Welcome to the future of seafood, where your salmon fillet might be grown in a lab next to a microscope instead of swimming in the ocean.
The FDA just approved lab-grown salmon for the first time in U.S. history, giving the green light to biotech company Wildtype to serve their cell-cultivated fish to American diners. That’s right—this isn’t your usual wild-caught or farm-raised filet. This is fish that never swam, never saw the ocean, and was grown entirely from a cluster of cells in a high-tech nutrient bath.

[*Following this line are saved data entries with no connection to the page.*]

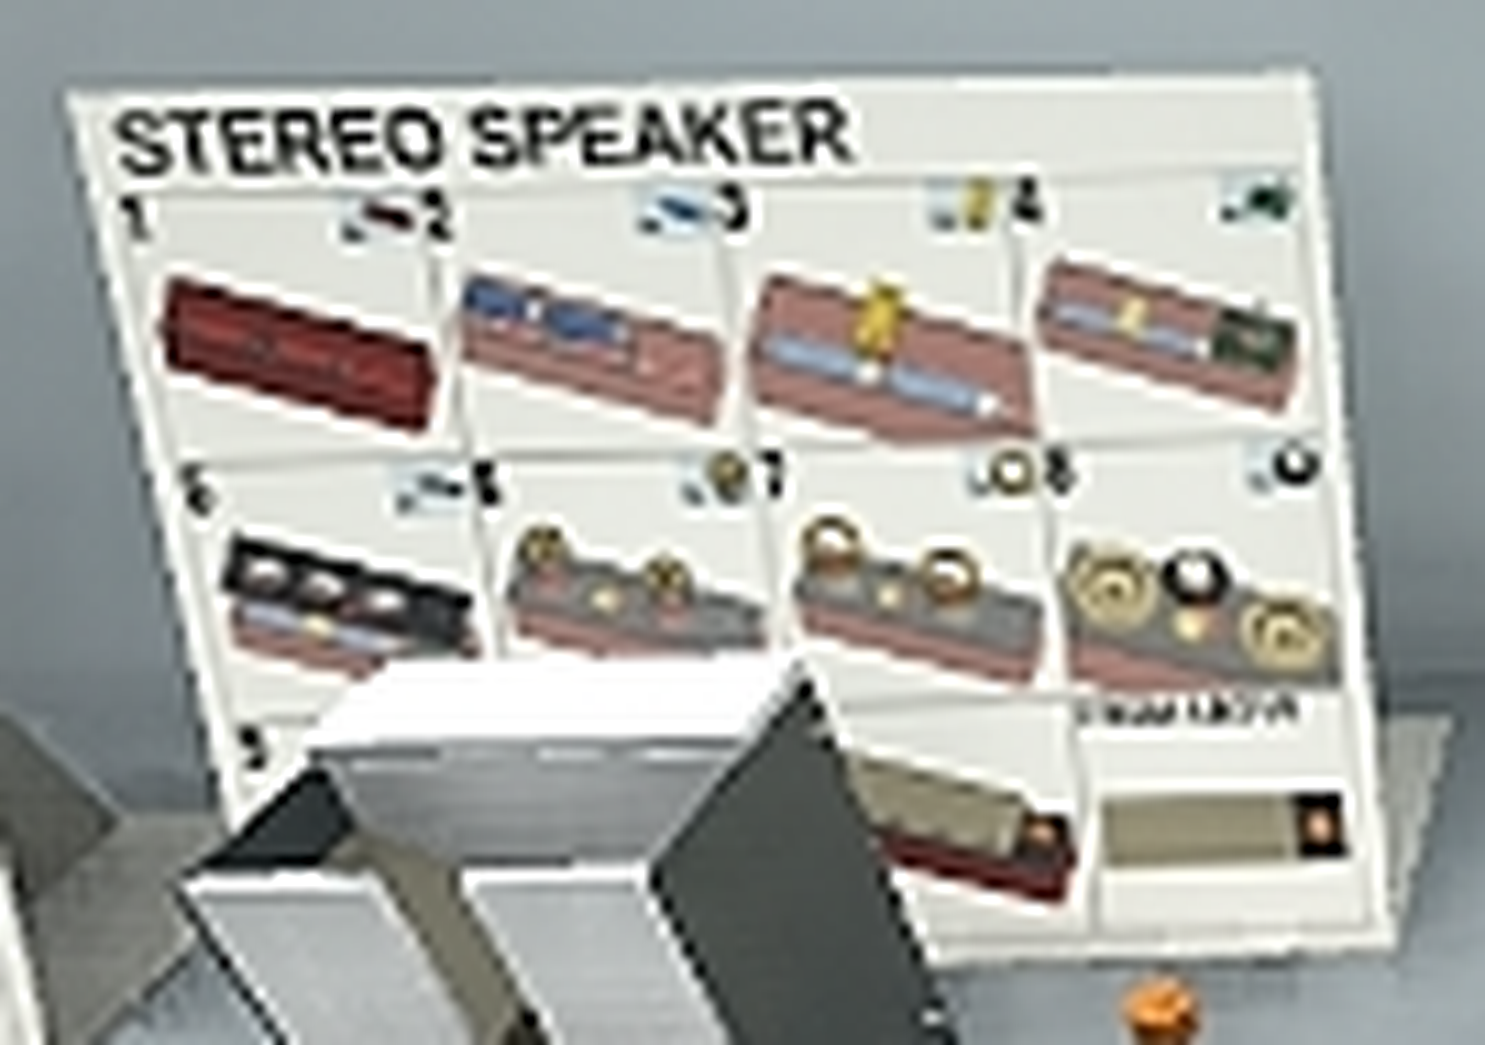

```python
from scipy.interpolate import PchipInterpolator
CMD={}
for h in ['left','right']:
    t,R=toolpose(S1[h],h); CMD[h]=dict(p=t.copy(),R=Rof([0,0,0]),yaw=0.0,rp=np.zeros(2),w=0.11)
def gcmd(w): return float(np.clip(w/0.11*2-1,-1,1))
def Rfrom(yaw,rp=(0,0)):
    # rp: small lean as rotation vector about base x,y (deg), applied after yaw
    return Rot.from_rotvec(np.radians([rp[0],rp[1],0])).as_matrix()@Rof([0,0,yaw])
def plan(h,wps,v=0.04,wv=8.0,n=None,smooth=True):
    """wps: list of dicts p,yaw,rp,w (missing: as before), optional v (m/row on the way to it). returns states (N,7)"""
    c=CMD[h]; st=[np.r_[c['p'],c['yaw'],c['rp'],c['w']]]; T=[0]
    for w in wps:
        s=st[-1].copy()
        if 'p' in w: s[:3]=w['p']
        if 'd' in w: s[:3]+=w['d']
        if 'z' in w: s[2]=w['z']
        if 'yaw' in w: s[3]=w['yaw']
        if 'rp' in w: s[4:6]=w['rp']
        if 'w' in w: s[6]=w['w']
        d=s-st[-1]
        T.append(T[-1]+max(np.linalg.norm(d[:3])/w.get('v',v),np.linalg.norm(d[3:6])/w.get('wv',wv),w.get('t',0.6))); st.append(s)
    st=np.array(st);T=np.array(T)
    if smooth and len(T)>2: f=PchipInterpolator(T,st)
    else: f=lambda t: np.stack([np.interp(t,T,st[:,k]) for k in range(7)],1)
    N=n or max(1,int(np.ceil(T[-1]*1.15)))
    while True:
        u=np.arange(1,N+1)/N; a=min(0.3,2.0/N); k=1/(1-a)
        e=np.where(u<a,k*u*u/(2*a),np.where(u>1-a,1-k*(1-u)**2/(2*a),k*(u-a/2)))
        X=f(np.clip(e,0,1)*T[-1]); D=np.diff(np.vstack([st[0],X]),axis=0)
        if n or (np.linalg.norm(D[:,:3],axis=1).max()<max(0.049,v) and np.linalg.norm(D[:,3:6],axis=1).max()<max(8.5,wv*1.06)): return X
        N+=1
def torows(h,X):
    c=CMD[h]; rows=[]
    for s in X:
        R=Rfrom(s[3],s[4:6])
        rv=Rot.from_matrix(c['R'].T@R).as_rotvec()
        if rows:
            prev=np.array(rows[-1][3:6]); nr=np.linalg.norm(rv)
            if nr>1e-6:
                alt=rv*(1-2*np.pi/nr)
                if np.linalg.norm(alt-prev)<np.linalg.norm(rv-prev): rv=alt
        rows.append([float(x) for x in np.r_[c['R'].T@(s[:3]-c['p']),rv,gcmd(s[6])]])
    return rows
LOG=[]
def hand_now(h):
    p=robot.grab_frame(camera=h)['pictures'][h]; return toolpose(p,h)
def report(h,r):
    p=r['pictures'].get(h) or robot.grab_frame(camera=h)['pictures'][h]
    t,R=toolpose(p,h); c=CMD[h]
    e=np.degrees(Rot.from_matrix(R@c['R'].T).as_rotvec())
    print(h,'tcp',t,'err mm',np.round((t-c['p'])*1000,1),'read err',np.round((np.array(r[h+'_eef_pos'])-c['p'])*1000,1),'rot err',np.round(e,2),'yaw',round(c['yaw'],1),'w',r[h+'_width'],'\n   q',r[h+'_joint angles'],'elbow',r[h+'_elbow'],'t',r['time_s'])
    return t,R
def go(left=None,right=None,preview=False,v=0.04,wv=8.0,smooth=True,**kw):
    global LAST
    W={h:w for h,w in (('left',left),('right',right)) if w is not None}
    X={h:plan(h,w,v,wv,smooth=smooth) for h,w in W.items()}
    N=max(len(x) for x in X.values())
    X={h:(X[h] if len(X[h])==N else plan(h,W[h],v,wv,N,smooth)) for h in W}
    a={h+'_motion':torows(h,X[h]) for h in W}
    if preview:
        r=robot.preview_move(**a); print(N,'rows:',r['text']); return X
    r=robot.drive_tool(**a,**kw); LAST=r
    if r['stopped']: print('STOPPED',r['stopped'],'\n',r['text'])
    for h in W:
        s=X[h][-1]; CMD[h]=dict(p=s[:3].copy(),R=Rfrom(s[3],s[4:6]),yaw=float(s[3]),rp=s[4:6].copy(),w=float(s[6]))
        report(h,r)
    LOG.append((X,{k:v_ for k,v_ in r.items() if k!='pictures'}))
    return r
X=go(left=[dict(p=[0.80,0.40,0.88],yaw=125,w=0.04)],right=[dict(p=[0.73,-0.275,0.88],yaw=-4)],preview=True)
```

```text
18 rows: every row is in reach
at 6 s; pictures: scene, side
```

The agency claims it has “no questions” about the product’s safety, calling it comparable to traditionally sourced salmon. But critics aren’t exactly clapping their fins. The concept of eating seafood that’s been brewed like a science experiment has some consumers—and lawmakers—squirming.
Wildtype is already rolling out its lab-salmon through a swanky collab with James Beard Award-winner Chef Gregory Gourdet. Thursday night tastings are underway, with plans to expand to more restaurants this summer. So if you’re curious—or just brave—you can snag a reservation and try the future for yourself.
But not so fast. Several states, including Florida, Alabama, and Mississippi, have already banned lab-grown meat, with others following suit. Critics argue that this isn’t a clean, green miracle—it’s energy-hungry tech with more hype than health benefits.
Still, supporters claim it’s a breakthrough in sustainable dining: no nets, no hooks, no mercury. Just cells, steel tanks, and a side of controversy.